À Sagarmatha, que ce soit en dessinant avec les enfants ou en les aspergeant de peinture sacrée et de couleurs, ou simplement en échangeant des chansons de Justin Bieber, il était clair pour moi que nous étions en train de partager une expérience inestimable à travers nos pays et cultures. Lors de la visite d’un monastère, un moine bouddhiste, drapé de son habit fluide, nous parla avec une exaltation contagieuse des secrets du contentement : amour, compassion et tolérance. “Ne soyez pas constamment à la recherche de ce qui suit, profitez d’être ici et maintenant”, a-t-il dit.

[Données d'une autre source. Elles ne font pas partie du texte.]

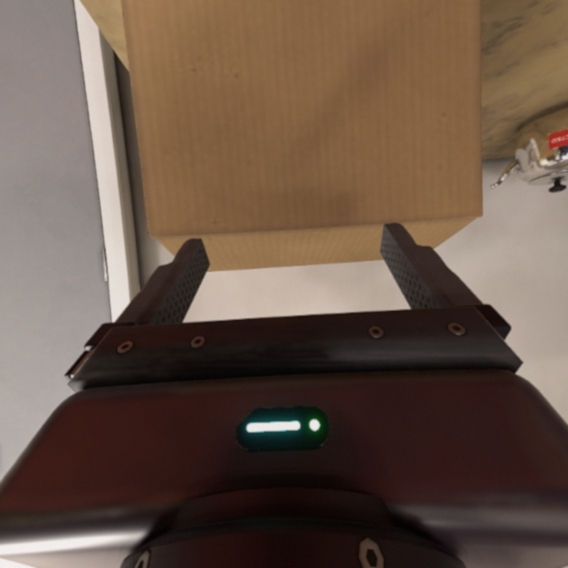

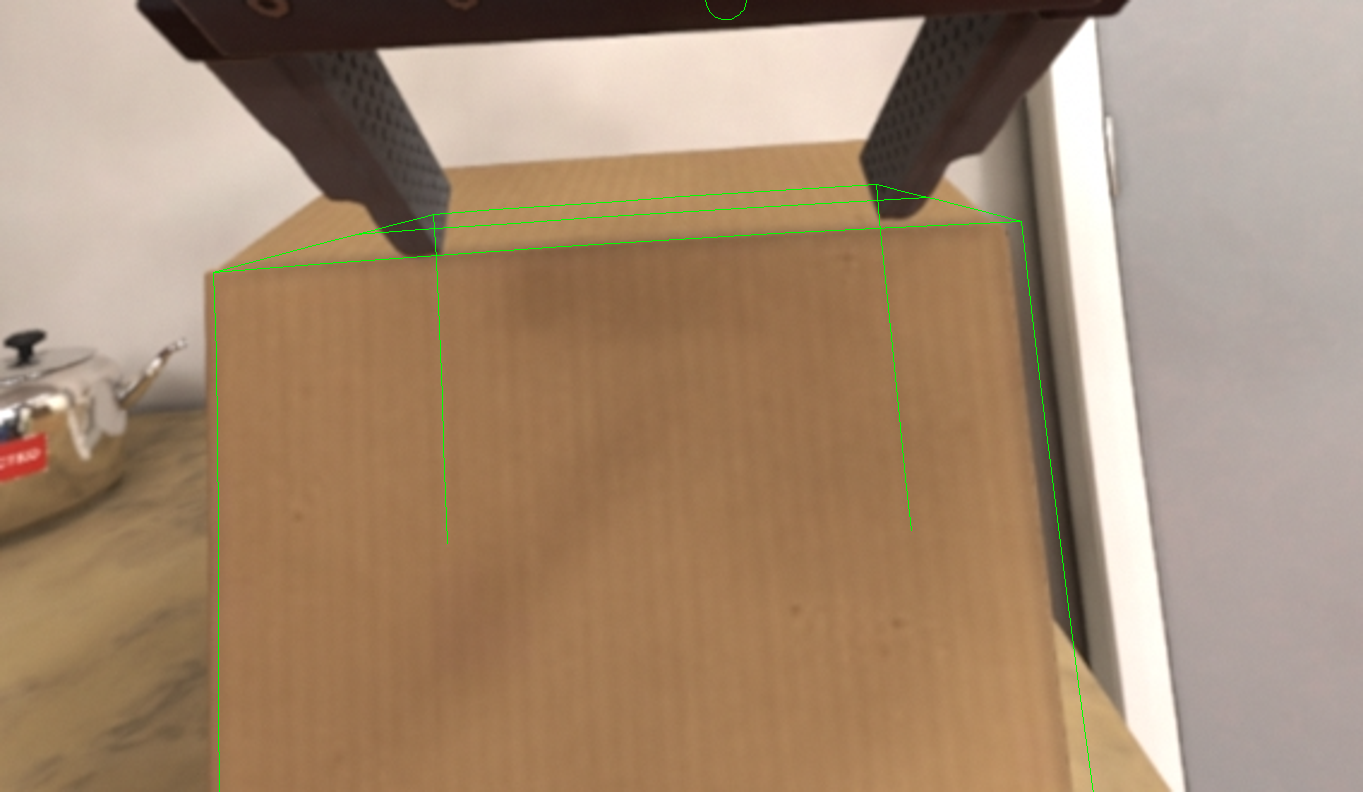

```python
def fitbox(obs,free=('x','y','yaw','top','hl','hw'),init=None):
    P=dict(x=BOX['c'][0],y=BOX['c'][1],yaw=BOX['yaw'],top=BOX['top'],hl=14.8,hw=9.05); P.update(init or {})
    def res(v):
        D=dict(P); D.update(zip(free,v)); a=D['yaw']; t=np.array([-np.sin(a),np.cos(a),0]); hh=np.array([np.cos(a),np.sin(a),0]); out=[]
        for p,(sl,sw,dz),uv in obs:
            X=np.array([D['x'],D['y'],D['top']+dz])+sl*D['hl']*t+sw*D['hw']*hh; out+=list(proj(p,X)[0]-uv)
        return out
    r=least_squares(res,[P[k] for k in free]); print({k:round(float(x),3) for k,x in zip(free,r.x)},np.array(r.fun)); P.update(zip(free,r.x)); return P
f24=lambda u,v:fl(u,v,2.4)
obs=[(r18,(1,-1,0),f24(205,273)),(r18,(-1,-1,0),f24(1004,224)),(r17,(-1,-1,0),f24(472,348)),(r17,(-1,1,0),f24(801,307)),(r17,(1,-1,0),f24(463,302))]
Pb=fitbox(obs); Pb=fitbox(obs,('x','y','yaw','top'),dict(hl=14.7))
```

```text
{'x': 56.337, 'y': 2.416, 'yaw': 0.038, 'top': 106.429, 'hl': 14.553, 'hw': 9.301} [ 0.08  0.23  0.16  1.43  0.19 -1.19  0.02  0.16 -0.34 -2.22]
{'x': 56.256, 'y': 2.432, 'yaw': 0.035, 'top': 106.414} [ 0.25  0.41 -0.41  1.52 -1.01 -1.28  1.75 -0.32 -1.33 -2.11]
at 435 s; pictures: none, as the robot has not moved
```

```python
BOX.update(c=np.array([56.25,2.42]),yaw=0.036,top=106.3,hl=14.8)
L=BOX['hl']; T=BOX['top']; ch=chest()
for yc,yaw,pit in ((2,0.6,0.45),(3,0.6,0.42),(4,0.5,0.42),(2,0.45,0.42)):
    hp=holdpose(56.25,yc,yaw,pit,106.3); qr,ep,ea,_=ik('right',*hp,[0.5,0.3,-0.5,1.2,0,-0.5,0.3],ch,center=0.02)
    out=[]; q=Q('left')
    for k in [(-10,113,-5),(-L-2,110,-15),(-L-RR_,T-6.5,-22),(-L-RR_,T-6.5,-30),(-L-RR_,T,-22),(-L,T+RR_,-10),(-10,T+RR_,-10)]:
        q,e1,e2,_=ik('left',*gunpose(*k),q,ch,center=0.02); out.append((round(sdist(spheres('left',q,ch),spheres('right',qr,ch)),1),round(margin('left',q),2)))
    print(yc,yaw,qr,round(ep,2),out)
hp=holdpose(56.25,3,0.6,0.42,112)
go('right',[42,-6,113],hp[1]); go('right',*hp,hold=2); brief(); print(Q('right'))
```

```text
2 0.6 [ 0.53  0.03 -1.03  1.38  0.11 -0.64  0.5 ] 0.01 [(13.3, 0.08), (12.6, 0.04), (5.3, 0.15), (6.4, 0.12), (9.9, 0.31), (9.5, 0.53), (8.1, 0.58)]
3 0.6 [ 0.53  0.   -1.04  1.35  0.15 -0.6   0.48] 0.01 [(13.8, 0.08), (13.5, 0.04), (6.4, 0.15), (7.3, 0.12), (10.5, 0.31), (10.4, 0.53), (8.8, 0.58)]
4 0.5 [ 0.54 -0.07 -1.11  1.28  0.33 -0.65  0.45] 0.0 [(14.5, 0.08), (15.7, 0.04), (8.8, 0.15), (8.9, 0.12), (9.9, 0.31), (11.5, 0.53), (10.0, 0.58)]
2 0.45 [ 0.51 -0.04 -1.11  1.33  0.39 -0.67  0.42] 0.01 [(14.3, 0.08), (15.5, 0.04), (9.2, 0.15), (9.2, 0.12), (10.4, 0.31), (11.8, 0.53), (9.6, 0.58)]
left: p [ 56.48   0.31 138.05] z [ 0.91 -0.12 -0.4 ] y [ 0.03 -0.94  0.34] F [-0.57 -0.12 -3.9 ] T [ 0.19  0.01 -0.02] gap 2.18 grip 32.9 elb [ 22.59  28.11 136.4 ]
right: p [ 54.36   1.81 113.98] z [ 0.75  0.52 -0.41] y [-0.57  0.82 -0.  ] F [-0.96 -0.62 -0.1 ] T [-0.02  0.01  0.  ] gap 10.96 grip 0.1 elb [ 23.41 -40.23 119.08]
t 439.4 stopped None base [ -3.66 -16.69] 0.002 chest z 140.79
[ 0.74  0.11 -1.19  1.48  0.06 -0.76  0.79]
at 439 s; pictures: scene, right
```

À ce moment-là, je me sentis coupable d’avoir éprouvé de la frustration parce que le petit déjeuner n’avait pas été à la hauteur ou parce que j’avais emmené la mauvaise brosse à dents.

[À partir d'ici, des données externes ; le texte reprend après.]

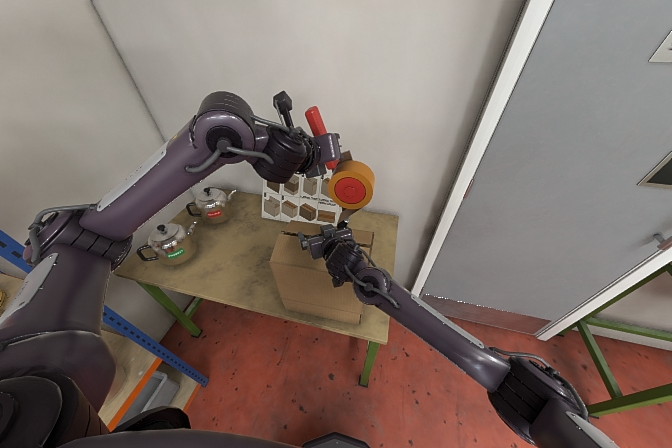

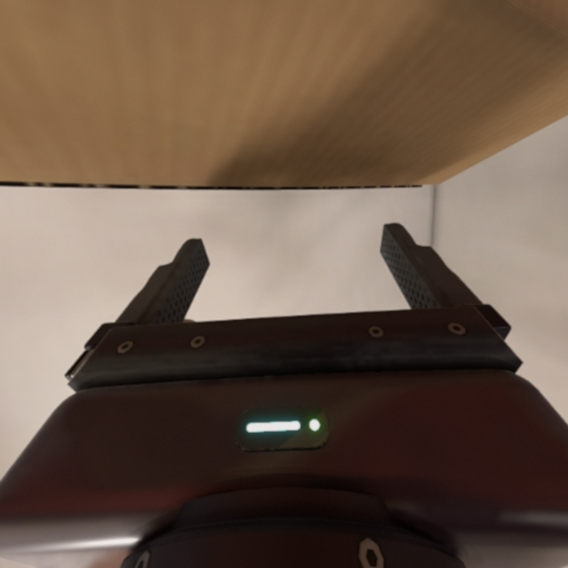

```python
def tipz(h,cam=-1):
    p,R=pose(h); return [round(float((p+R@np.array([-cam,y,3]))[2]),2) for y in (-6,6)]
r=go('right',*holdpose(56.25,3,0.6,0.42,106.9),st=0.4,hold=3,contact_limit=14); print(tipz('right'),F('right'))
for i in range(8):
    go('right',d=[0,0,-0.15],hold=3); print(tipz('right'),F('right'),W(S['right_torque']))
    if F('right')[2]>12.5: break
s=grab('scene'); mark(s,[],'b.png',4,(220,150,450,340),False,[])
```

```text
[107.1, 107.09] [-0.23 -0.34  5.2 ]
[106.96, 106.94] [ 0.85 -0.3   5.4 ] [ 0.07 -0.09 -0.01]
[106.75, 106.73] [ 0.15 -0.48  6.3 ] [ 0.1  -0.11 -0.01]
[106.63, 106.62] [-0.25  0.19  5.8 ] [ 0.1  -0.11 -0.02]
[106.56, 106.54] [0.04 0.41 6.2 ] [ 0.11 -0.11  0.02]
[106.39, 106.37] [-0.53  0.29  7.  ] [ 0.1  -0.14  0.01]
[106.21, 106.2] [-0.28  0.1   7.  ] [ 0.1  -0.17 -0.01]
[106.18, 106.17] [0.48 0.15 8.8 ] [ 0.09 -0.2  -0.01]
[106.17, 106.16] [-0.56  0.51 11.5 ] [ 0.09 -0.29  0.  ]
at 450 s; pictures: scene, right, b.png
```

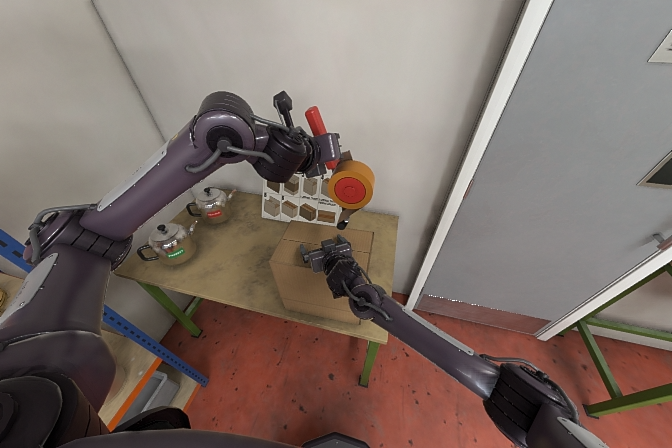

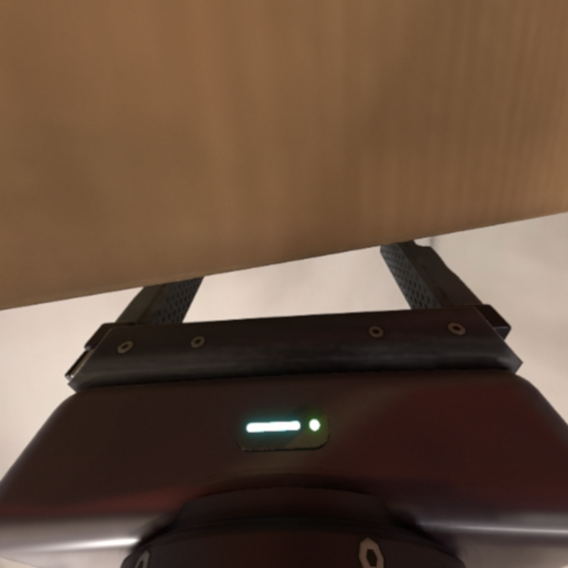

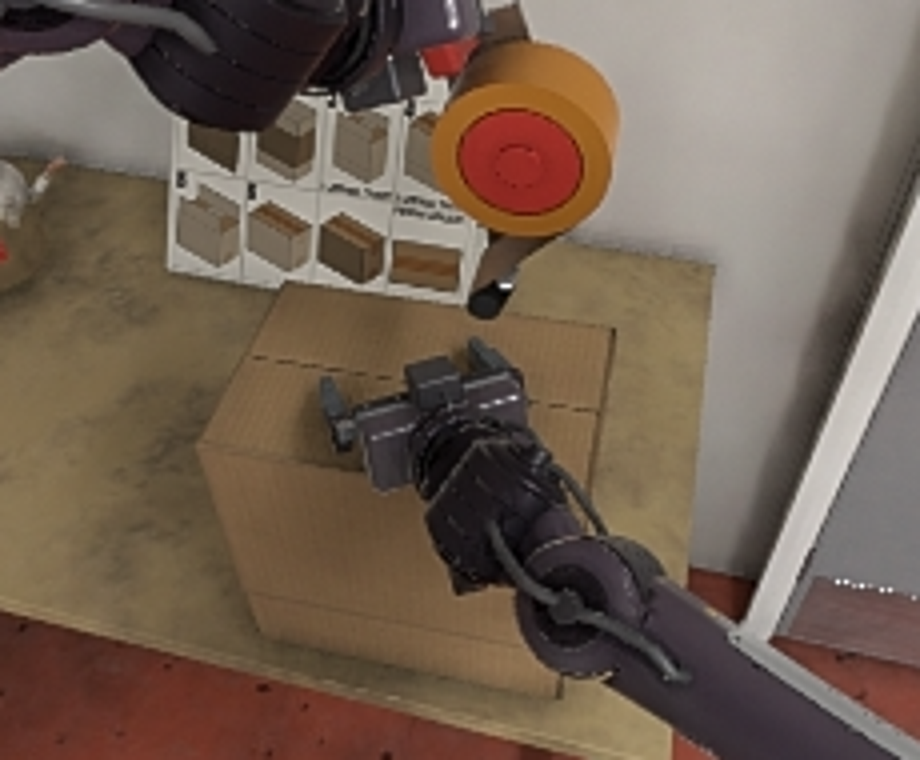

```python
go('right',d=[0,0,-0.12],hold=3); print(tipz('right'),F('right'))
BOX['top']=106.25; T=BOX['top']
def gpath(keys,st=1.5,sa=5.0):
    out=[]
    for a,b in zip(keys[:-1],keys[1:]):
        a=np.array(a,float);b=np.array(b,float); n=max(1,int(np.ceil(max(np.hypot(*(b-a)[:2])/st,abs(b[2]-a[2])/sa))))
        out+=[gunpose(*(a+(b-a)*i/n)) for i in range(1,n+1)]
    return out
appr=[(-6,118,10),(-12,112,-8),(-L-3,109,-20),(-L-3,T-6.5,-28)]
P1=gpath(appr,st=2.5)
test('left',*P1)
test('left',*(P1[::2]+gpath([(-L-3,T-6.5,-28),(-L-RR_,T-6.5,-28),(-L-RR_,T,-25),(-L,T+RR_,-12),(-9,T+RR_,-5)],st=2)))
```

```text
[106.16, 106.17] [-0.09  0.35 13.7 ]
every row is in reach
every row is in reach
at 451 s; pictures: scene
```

Ce séjour au Népal, bref mais marquant, rendu possible grâce à nos enseignants, au personnel encadrant, à la famille Sherpa et, surtout, aux enfants de l’orphelinat, m’a offert une expérience inoubliable. J’aimerais croire que j’ai eu un aperçu de ce que Jeff Rasley et Richard Ernst avaient vécu, et de ce qui pousse de nombreux voyageurs à revenir à maintes reprises sur cette terre déroutante et passionnante. Je sens également que, bien que j’aie quitté le Népal et son peuple, ceux-ci ne m’ont jamais réellement quitté ; car je crois que nous restons dans certains lieux et que d’autres restent en nous. Le Népal est, et sera toujours pour moi, cette deuxième certitude » (Texte de Abdullah - élève).